The lure of potato chips

It was during break-time at a palm oil industry meet, a few months back, when I spotted this CEO of a plantation company, standing next to a snack table. 

He was eyeing this big bowl of potato chips.

His hand was reaching out for the snack bowl.

"Hey! You said you're cutting down on oily, sugary and salty food. You don't even want to eat mooncakes," I snapped at him.

His hand hesitated. But when he looked up and realised it was me, he smiled. 

He proceeded to cram more potato chips into his mouth. Crunch! Crunch! Crunch!

Two seconds later, another CEO of a plantation company, quickly stepped over and "came to his rescue."

This CEO, who happens to be his good friend, quipped, "potato chips are fried in palm oil. There's no trans fat, it's a healthy snack." In making good on what he said, he also reached into the bowl of potato chips.


I blinked and stared at these two CEOs smiling at each other while munching on their potato chips. Crunch! Crunch! Crunch!

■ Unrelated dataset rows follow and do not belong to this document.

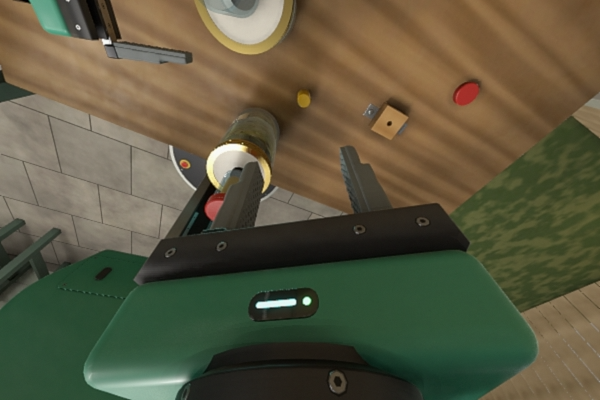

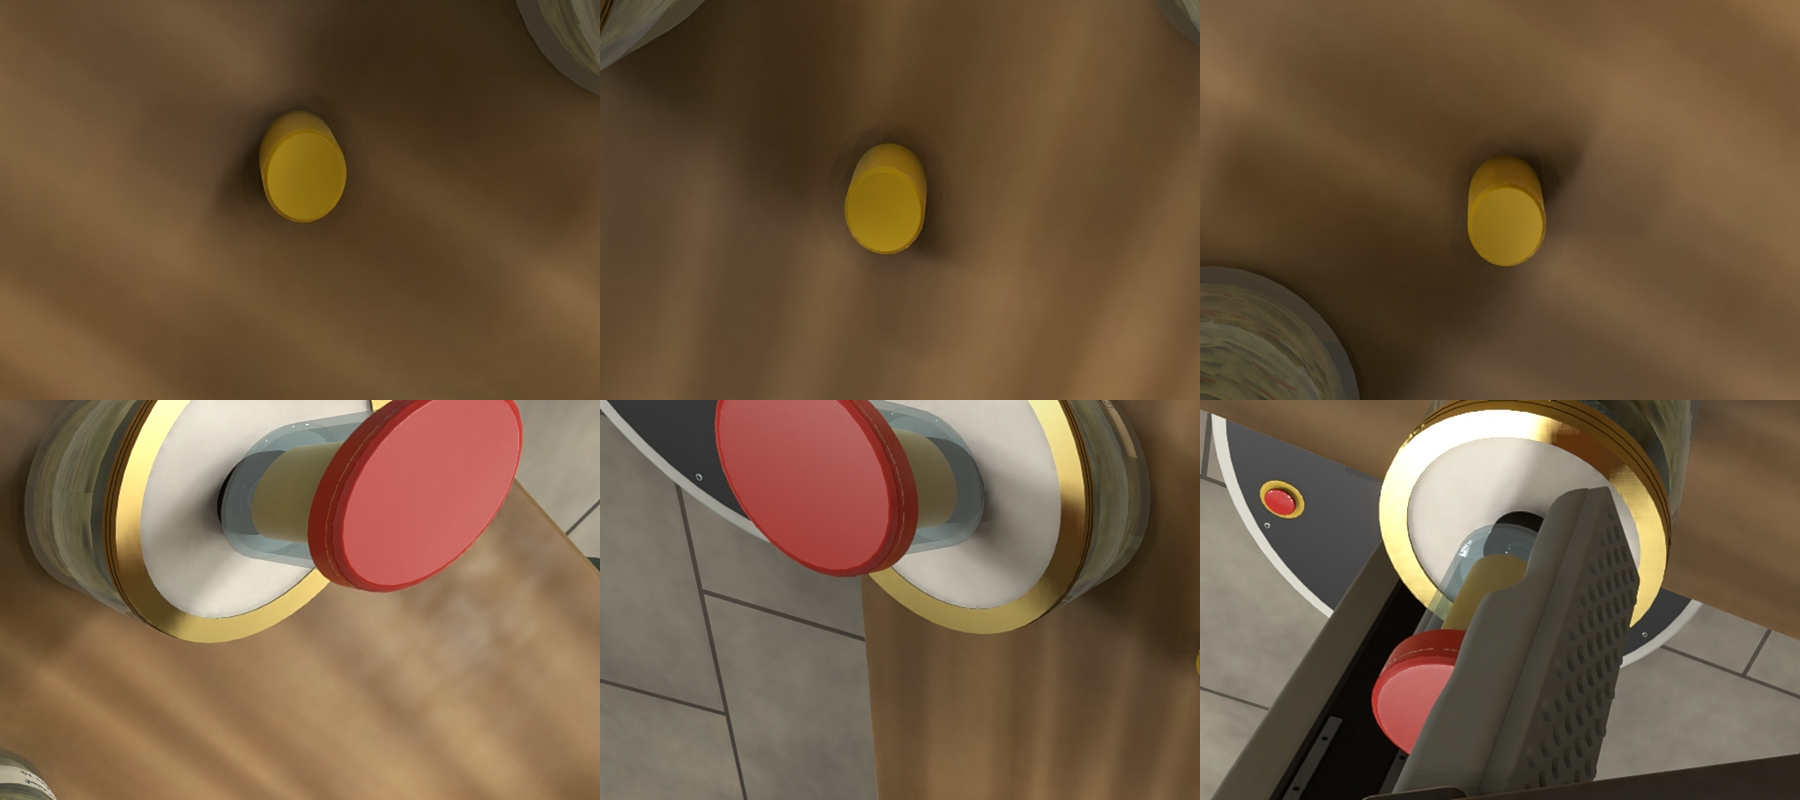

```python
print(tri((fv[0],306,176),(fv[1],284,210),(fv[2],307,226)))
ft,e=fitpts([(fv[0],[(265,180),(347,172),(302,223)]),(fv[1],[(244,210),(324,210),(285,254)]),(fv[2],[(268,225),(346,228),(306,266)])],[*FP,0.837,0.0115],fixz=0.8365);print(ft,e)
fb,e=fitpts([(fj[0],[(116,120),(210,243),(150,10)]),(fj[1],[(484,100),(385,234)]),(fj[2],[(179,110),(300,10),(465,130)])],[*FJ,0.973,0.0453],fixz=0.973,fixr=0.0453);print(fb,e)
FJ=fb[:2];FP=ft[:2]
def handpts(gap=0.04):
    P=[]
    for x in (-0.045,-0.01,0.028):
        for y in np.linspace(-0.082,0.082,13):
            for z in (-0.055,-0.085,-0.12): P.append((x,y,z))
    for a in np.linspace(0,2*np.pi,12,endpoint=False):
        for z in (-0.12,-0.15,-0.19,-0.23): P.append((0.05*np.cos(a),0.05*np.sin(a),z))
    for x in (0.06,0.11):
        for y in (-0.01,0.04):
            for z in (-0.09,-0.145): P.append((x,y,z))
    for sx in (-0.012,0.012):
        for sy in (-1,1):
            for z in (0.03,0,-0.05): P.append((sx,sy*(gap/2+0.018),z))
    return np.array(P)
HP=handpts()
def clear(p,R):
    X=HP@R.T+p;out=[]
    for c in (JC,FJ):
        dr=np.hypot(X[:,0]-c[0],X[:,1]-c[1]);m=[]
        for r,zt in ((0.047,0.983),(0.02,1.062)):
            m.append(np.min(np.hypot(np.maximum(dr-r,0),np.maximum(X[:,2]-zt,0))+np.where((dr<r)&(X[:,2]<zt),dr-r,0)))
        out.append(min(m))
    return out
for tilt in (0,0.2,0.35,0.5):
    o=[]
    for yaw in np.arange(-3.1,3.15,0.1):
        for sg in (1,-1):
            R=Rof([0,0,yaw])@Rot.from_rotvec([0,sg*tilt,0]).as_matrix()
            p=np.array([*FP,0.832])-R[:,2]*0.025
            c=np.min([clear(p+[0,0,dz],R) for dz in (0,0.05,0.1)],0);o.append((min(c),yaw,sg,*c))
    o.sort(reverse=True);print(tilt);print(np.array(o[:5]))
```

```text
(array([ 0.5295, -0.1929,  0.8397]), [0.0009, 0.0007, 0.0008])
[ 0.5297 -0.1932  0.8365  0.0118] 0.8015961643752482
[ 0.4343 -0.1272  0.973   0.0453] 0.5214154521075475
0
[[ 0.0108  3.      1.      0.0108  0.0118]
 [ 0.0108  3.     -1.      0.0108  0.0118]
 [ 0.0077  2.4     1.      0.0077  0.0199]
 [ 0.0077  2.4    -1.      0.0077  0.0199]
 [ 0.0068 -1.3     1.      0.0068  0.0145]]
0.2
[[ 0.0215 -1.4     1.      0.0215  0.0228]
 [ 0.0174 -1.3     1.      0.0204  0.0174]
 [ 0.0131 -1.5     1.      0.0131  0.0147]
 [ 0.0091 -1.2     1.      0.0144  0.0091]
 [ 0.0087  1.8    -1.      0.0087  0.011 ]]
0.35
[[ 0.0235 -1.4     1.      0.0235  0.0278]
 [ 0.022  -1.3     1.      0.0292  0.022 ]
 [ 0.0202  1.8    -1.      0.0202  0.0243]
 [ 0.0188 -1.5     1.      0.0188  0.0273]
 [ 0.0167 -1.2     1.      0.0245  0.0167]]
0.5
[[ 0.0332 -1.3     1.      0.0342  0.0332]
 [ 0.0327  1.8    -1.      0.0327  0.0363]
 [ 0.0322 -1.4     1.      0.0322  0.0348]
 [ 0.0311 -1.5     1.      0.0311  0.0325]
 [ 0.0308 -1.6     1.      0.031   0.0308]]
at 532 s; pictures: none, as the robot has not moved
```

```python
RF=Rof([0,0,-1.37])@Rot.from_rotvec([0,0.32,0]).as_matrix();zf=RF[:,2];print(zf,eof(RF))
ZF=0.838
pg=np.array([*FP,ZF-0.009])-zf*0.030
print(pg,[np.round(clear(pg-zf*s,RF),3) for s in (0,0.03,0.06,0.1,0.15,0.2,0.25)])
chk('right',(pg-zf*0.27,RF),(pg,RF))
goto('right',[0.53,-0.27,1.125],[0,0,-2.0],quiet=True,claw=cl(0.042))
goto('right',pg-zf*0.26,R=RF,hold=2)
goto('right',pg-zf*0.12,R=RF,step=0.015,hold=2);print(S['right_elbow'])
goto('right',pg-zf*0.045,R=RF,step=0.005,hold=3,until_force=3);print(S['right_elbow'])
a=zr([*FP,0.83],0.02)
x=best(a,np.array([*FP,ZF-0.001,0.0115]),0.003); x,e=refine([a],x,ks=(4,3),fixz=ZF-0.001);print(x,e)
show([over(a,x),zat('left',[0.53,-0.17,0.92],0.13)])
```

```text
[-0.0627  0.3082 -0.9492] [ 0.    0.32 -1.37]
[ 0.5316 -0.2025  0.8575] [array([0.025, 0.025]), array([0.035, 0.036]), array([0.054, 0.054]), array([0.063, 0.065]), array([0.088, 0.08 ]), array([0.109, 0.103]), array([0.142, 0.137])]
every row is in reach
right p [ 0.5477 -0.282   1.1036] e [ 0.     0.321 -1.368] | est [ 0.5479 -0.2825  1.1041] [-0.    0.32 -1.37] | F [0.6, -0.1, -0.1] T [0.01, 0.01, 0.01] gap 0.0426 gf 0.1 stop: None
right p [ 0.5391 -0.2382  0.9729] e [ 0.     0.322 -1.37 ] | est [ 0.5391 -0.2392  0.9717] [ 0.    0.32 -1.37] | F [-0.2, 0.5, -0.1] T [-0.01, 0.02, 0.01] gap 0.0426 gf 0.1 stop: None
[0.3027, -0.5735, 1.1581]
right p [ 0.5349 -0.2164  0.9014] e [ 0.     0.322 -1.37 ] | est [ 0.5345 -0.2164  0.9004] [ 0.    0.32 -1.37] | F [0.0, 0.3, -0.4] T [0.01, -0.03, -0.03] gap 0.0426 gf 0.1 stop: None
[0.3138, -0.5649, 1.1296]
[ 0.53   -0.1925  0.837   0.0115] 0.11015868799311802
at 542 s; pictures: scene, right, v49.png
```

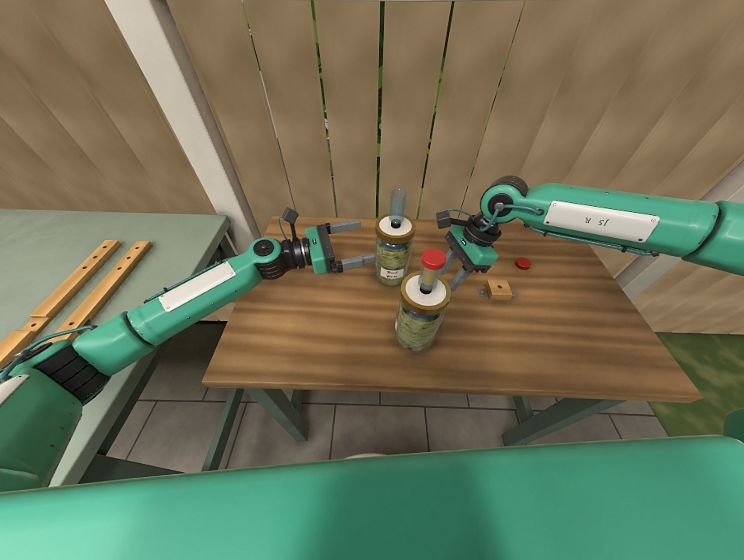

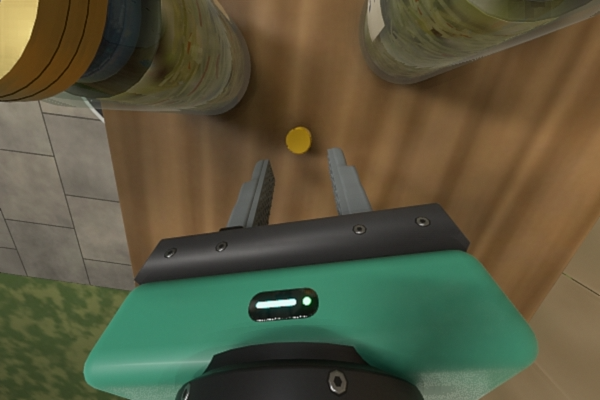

"See ... it's so crispy. Try some," the normally poker-faced CEO grinned. Crunch! Crunch! Crunch!

Admittedly, these two smiley-faced CEOs are very convincing. 

The delectable crunch is so irresistible. Before I knew it, my hand reached into the bowl of potato chips, too.

POW!! The taste of salt flakes, faint hint of fresh pepper and the crisp fried potato sensations exploded in my mouth. 

Looks like the lure of the potato chips can really make people smile.

So, how do you get crispy potato chips? The two CEOs recommend deepfrying the potatoes in palm cooking oil.

Oils and fats have the ability to create unique textures — crispy or creamy — that appeal to our taste buds.

So, what is crispiness? When potatoes are dropped into a wok of frying oil — which is far hotter than water's boiling point of 100°C — rapidly expanding steam creates crispy bubbles that gives the potato chip its satisfying crunch.

As the potato chip snap between our teeth, the crunchiness signals freshness on our tongue. The fat in the potato chip catalyse the release of volatile compounds in our mouth and, ultimately, the flavourful perception in our brain.

So, the next time you're thinking of reaching out for "light colour or purer-looking" cooking oil to deepfry ... stop!

Remember the words of these two CEOs, "It's best to deepfry with palm cooking oil. Unlike softoils that oxidise very easily, palm oil is heat stable and is packed with nutrients like the supervitamin E called tocotrienols." 

Crunch! Crunch! Crunch!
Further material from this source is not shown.